I told the leader of the junk removers that I would be out in my car. He agreed that would be a good idea. No long afterward, he approached my car to say that he was mostly done but that the landlord was trying to get him to do things that we hadn’t discussed. The junk guy was uncomfortable and about to leave. He’d admitted to not having 100% finished but promised to come back another day.

Pissed off at the landlord, I told the junk guy he didn’t need to, wrote out a check, and gave him and his minion their tips. Then he gave me a tip.

“That guy’s trouble,” he said. “If I were you, I’d get outta here.”

Message received, my friend.

Hearing John Williams’s Indiana Jones theme in my head, I drove away from my childhood home. I’ve decided that’s where my part there ends. Had the landlord not shown up and been a bother, not overstepped his boundaries, the job would’ve been 100% completed. But he didn’t know when to fuck off, and now whatever’s left behind is his problem.

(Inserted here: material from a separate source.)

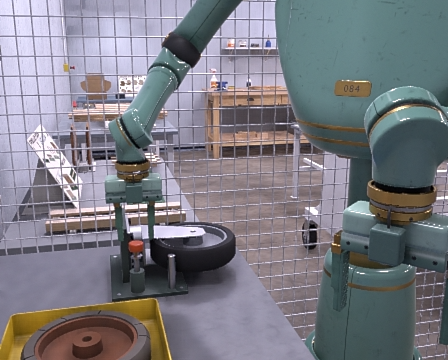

Now, I wonder if there’s a way to make an anonymous complaint about a landlord, because I have stories….

***

This week I finished reading Amie McNee’s We Need Your Art. I found her when someone I know shared a video of hers on Instagram and I liked it a lot. Her book came out a couple of months ago and I finally got it. It’s a really good, inspirational book about creativity. She makes a lot of good points about being unashamed about creativity and how the world is set up to work against creatives. While I do feel some of her ideas are a little too naïve, overall, I agreed with most of it and may try to utilize some of what she wrote.